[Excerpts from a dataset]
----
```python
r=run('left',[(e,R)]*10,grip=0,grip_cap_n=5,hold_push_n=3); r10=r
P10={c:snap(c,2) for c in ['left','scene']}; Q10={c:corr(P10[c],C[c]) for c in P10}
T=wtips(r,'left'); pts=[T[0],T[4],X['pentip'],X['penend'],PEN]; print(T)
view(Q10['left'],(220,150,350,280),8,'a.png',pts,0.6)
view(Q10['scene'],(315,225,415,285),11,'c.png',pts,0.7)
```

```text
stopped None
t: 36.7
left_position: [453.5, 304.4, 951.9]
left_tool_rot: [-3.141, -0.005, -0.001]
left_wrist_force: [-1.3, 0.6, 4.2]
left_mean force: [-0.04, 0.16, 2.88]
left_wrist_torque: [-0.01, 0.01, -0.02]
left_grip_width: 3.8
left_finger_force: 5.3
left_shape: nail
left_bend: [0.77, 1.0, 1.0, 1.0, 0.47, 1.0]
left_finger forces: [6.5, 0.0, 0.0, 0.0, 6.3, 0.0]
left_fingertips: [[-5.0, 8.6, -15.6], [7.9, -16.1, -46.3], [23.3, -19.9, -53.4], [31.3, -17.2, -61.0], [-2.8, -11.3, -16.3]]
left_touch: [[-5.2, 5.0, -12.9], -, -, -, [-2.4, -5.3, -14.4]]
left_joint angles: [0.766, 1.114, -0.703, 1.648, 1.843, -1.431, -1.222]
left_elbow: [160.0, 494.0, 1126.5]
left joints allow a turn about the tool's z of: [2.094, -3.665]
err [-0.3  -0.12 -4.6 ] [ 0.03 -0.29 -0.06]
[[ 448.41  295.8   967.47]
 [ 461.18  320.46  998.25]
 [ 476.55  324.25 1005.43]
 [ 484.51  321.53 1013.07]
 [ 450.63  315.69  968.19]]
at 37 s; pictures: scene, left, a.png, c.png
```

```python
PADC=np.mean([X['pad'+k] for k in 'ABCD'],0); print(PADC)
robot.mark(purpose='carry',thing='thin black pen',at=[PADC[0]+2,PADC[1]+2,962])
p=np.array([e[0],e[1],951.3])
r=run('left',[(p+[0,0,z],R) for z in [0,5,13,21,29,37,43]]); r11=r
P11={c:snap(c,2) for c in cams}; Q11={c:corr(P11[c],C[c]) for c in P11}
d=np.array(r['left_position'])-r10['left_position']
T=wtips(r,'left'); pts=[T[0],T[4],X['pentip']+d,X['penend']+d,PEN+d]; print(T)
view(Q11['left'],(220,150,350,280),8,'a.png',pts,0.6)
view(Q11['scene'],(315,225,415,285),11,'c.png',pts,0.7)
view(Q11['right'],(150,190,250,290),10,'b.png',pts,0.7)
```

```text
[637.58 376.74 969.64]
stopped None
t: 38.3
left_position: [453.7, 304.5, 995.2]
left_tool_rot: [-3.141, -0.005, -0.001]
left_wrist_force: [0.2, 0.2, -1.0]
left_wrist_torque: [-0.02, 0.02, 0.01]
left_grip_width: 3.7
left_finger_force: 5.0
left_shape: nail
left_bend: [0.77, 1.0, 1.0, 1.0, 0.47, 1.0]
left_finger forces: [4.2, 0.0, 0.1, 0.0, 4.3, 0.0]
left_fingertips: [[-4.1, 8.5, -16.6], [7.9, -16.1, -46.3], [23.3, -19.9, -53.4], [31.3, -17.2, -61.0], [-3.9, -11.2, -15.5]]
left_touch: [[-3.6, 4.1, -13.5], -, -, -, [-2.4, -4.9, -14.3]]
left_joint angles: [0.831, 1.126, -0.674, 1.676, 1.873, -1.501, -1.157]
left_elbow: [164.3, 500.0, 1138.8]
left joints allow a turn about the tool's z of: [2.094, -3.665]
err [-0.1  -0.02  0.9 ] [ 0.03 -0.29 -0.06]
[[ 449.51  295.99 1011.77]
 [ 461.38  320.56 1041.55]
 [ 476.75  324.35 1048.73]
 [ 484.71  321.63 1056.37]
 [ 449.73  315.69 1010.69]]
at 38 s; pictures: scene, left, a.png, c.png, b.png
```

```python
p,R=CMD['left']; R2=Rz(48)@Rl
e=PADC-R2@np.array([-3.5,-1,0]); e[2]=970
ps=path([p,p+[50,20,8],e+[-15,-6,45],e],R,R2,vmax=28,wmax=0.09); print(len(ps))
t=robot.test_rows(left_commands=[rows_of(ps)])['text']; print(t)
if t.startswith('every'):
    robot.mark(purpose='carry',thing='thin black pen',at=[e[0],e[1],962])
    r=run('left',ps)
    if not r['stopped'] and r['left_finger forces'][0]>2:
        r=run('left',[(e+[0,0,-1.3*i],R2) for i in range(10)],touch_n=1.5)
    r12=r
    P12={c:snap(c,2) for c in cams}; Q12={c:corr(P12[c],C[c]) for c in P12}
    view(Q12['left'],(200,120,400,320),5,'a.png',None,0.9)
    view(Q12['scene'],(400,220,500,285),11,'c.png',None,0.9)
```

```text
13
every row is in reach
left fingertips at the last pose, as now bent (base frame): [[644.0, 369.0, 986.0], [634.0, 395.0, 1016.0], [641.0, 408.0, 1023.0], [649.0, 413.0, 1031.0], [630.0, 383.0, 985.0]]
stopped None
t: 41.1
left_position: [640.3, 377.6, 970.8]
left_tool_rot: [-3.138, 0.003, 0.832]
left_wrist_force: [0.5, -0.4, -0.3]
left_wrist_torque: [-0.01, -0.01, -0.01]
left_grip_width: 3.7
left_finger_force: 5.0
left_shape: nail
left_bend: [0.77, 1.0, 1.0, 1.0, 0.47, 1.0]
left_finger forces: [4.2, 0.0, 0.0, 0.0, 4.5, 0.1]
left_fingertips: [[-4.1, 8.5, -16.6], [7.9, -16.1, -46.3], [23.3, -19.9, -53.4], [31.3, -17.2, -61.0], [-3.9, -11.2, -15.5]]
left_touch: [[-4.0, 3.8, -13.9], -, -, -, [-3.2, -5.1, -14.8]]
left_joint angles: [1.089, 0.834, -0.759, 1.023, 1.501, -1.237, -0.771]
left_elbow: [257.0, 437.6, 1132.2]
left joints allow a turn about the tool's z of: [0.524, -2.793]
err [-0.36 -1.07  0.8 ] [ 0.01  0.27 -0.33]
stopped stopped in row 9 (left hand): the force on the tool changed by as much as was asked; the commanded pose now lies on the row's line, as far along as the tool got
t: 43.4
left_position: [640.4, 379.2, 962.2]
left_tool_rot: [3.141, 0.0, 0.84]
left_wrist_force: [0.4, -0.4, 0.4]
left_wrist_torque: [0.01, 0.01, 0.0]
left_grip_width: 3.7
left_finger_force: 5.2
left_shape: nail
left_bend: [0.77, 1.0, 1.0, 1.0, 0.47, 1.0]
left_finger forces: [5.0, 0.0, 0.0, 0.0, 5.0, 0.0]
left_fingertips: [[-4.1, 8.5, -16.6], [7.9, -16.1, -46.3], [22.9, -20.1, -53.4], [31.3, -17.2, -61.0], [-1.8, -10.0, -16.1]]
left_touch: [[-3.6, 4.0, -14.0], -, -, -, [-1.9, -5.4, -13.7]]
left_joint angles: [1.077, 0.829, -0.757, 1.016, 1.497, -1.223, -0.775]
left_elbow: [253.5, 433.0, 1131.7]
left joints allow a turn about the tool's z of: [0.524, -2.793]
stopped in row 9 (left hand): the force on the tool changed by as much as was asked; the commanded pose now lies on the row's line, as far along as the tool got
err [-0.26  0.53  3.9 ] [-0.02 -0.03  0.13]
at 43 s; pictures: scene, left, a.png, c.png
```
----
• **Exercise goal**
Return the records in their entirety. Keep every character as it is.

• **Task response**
```python
r=run('left',[(e,R)]*10,grip=0,grip_cap_n=5,hold_push_n=3); r10=r
P10={c:snap(c,2) for c in ['left','scene']}; Q10={c:corr(P10[c],C[c]) for c in P10}
T=wtips(r,'left'); pts=[T[0],T[4],X['pentip'],X['penend'],PEN]; print(T)
view(Q10['left'],(220,150,350,280),8,'a.png',pts,0.6)
view(Q10['scene'],(315,225,415,285),11,'c.png',pts,0.7)
```

```text
stopped None
t: 36.7
left_position: [453.5, 304.4, 951.9]
left_tool_rot: [-3.141, -0.005, -0.001]
left_wrist_force: [-1.3, 0.6, 4.2]
left_mean force: [-0.04, 0.16, 2.88]
left_wrist_torque: [-0.01, 0.01, -0.02]
left_grip_width: 3.8
left_finger_force: 5.3
left_shape: nail
left_bend: [0.77, 1.0, 1.0, 1.0, 0.47, 1.0]
left_finger forces: [6.5, 0.0, 0.0, 0.0, 6.3, 0.0]
left_fingertips: [[-5.0, 8.6, -15.6], [7.9, -16.1, -46.3], [23.3, -19.9, -53.4], [31.3, -17.2, -61.0], [-2.8, -11.3, -16.3]]
left_touch: [[-5.2, 5.0, -12.9], -, -, -, [-2.4, -5.3, -14.4]]
left_joint angles: [0.766, 1.114, -0.703, 1.648, 1.843, -1.431, -1.222]
left_elbow: [160.0, 494.0, 1126.5]
left joints allow a turn about the tool's z of: [2.094, -3.665]
err [-0.3  -0.12 -4.6 ] [ 0.03 -0.29 -0.06]
[[ 448.41  295.8   967.47]
 [ 461.18  320.46  998.25]
 [ 476.55  324.25 1005.43]
 [ 484.51  321.53 1013.07]
 [ 450.63  315.69  968.19]]
at 37 s; pictures: scene, left, a.png, c.png
```

```python
PADC=np.mean([X['pad'+k] for k in 'ABCD'],0); print(PADC)
robot.mark(purpose='carry',thing='thin black pen',at=[PADC[0]+2,PADC[1]+2,962])
p=np.array([e[0],e[1],951.3])
r=run('left',[(p+[0,0,z],R) for z in [0,5,13,21,29,37,43]]); r11=r
P11={c:snap(c,2) for c in cams}; Q11={c:corr(P11[c],C[c]) for c in P11}
d=np.array(r['left_position'])-r10['left_position']
T=wtips(r,'left'); pts=[T[0],T[4],X['pentip']+d,X['penend']+d,PEN+d]; print(T)
view(Q11['left'],(220,150,350,280),8,'a.png',pts,0.6)
view(Q11['scene'],(315,225,415,285),11,'c.png',pts,0.7)
view(Q11['right'],(150,190,250,290),10,'b.png',pts,0.7)
```

```text
[637.58 376.74 969.64]
stopped None
t: 38.3
left_position: [453.7, 304.5, 995.2]
left_tool_rot: [-3.141, -0.005, -0.001]
left_wrist_force: [0.2, 0.2, -1.0]
left_wrist_torque: [-0.02, 0.02, 0.01]
left_grip_width: 3.7
left_finger_force: 5.0
left_shape: nail
left_bend: [0.77, 1.0, 1.0, 1.0, 0.47, 1.0]
left_finger forces: [4.2, 0.0, 0.1, 0.0, 4.3, 0.0]
left_fingertips: [[-4.1, 8.5, -16.6], [7.9, -16.1, -46.3], [23.3, -19.9, -53.4], [31.3, -17.2, -61.0], [-3.9, -11.2, -15.5]]
left_touch: [[-3.6, 4.1, -13.5], -, -, -, [-2.4, -4.9, -14.3]]
left_joint angles: [0.831, 1.126, -0.674, 1.676, 1.873, -1.501, -1.157]
left_elbow: [164.3, 500.0, 1138.8]
left joints allow a turn about the tool's z of: [2.094, -3.665]
err [-0.1  -0.02  0.9 ] [ 0.03 -0.29 -0.06]
[[ 449.51  295.99 1011.77]
 [ 461.38  320.56 1041.55]
 [ 476.75  324.35 1048.73]
 [ 484.71  321.63 1056.37]
 [ 449.73  315.69 1010.69]]
at 38 s; pictures: scene, left, a.png, c.png, b.png
```

```python
p,R=CMD['left']; R2=Rz(48)@Rl
e=PADC-R2@np.array([-3.5,-1,0]); e[2]=970
ps=path([p,p+[50,20,8],e+[-15,-6,45],e],R,R2,vmax=28,wmax=0.09); print(len(ps))
t=robot.test_rows(left_commands=[rows_of(ps)])['text']; print(t)
if t.startswith('every'):
    robot.mark(purpose='carry',thing='thin black pen',at=[e[0],e[1],962])
    r=run('left',ps)
    if not r['stopped'] and r['left_finger forces'][0]>2:
        r=run('left',[(e+[0,0,-1.3*i],R2) for i in range(10)],touch_n=1.5)
    r12=r
    P12={c:snap(c,2) for c in cams}; Q12={c:corr(P12[c],C[c]) for c in P12}
    view(Q12['left'],(200,120,400,320),5,'a.png',None,0.9)
    view(Q12['scene'],(400,220,500,285),11,'c.png',None,0.9)
```

```text
13
every row is in reach
left fingertips at the last pose, as now bent (base frame): [[644.0, 369.0, 986.0], [634.0, 395.0, 1016.0], [641.0, 408.0, 1023.0], [649.0, 413.0, 1031.0], [630.0, 383.0, 985.0]]
stopped None
t: 41.1
left_position: [640.3, 377.6, 970.8]
left_tool_rot: [-3.138, 0.003, 0.832]
left_wrist_force: [0.5, -0.4, -0.3]
left_wrist_torque: [-0.01, -0.01, -0.01]
left_grip_width: 3.7
left_finger_force: 5.0
left_shape: nail
left_bend: [0.77, 1.0, 1.0, 1.0, 0.47, 1.0]
left_finger forces: [4.2, 0.0, 0.0, 0.0, 4.5, 0.1]
left_fingertips: [[-4.1, 8.5, -16.6], [7.9, -16.1, -46.3], [23.3, -19.9, -53.4], [31.3, -17.2, -61.0], [-3.9, -11.2, -15.5]]
left_touch: [[-4.0, 3.8, -13.9], -, -, -, [-3.2, -5.1, -14.8]]
left_joint angles: [1.089, 0.834, -0.759, 1.023, 1.501, -1.237, -0.771]
left_elbow: [257.0, 437.6, 1132.2]
left joints allow a turn about the tool's z of: [0.524, -2.793]
err [-0.36 -1.07  0.8 ] [ 0.01  0.27 -0.33]
stopped stopped in row 9 (left hand): the force on the tool changed by as much as was asked; the commanded pose now lies on the row's line, as far along as the tool got
t: 43.4
left_position: [640.4, 379.2, 962.2]
left_tool_rot: [3.141, 0.0, 0.84]
left_wrist_force: [0.4, -0.4, 0.4]
left_wrist_torque: [0.01, 0.01, 0.0]
left_grip_width: 3.7
left_finger_force: 5.2
left_shape: nail
left_bend: [0.77, 1.0, 1.0, 1.0, 0.47, 1.0]
left_finger forces: [5.0, 0.0, 0.0, 0.0, 5.0, 0.0]
left_fingertips: [[-4.1, 8.5, -16.6], [7.9, -16.1, -46.3], [22.9, -20.1, -53.4], [31.3, -17.2, -61.0], [-1.8, -10.0, -16.1]]
left_touch: [[-3.6, 4.0, -14.0], -, -, -, [-1.9, -5.4, -13.7]]
left_joint angles: [1.077, 0.829, -0.757, 1.016, 1.497, -1.223, -0.775]
left_elbow: [253.5, 433.0, 1131.7]
left joints allow a turn about the tool's z of: [0.524, -2.793]
stopped in row 9 (left hand): the force on the tool changed by as much as was asked; the commanded pose now lies on the row's line, as far along as the tool got
err [-0.26  0.53  3.9 ] [-0.02 -0.03  0.13]
at 43 s; pictures: scene, left, a.png, c.png
```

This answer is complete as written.